If laboratory supplies are used to provide the individual voltages required by the USB-MODEVM Interface,
JMP6 must have no shunt installed. Voltages are then applied to J2 (+5VA), J3 (+5VD), J4 (+1.8VD), and
J5 (+3.3VD). The +1.8VD and +3.3VD can also be generated on the board by the onboard regulators from
the +5VD supply; to enable this configuration, the switches on SW1 need to be set to enable the
regulators by placing them in the ON position (lower position, looking at the board with text reading
right-side up). If +1.8VD and +3.3VD are supplied externally, disable the onboard regulators by placing
SW1 switches in the OFF position.
Each power supply voltage has an LED (D1-D7) that lights when the power supplies are active.
3 TLV320AIC3107EVM-K Setup and Installation
The following section provides information on using the TLV320AIC3107EVM-K, including set up, program
installation, and program usage.
Note: If using the EVM in stand-alone mode, the software must be installed per the following
instructions, but the hardware configuration may be different.
TLV320AIC3107EVM-K Setup and Installation
3.1 Software Installation
3.2 EVM Connections
1. Locate the installation file on the CD-ROM included with the EVM or download the latest version of the
software located on the AIC3107 Product Page .
2. Unzip the installation file by clicking on the self-extracting zip file.
3. Install the EVM software by double-clicking the Setup executable and follow the directions. Users may
be prompted to restart their computers.
This installs all the TLV320AIC3107 software and required drivers onto the PC.
1. Ensure that the TLV320AIC3107EVM is installed on the USB-MODEVM Interface board, aligning J1,
J2, J3, J4, and J5 with the corresponding connectors on the USB-MODEVM.
2. Verify that the jumpers and switches are in their default conditions.
3. Attach a USB cable from the PC to the USB-MODEVM Interface board. The default configuration
provides power, control signals, and streaming audio via the USB interface from the PC. On the
USB-MODEVM, LEDs D3-6 light to indicate the power is being supplied from the USB.

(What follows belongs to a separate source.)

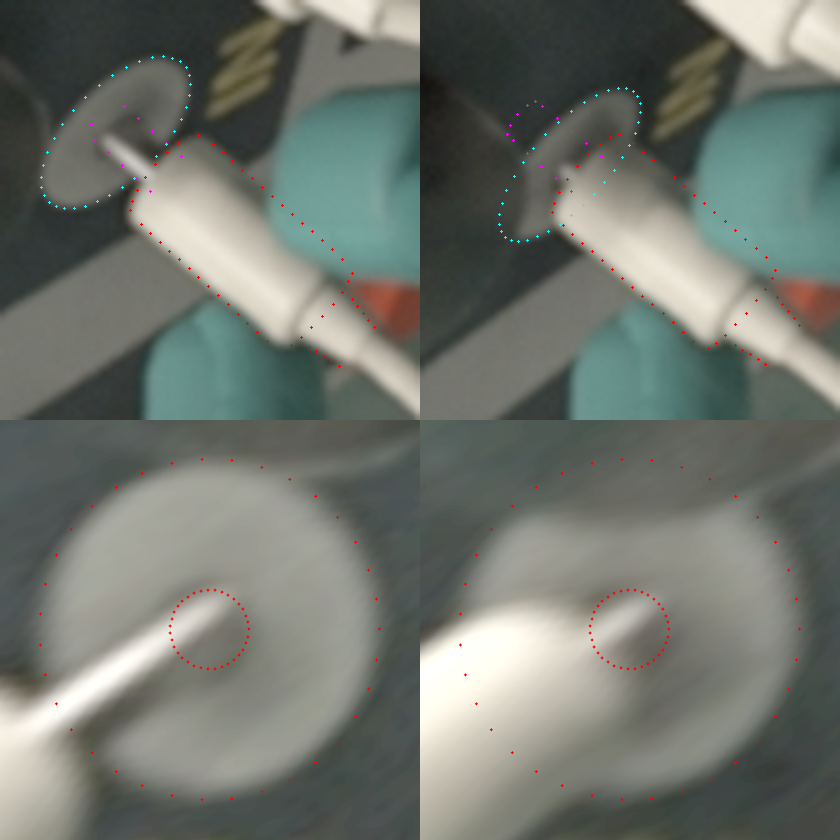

4. For the first connection, the PC recognizes new hardware and begins an initialization process. The
user may be prompted to identify the location of the drivers or allow the PC to automatically search for
them. Allow the automatic detection option.
5. Once the PC confirms that the hardware is operational, D2 on the USB-MODEVM lights to indicate that
the firmware has been loaded and the EVM is ready for use. If the LED is not lighted, verify that the
drivers were installed, try to unplug, and restart at Step 3.
After the TLV320AIC3107EVM-K software installation (described in Section 3.2 ) is complete, evaluation
and development using the target TLV320AIC3107 can begin.
The TLV320AIC3107EVM software now can be launched. The user sees an initial screen that looks
similar to Figure 4 .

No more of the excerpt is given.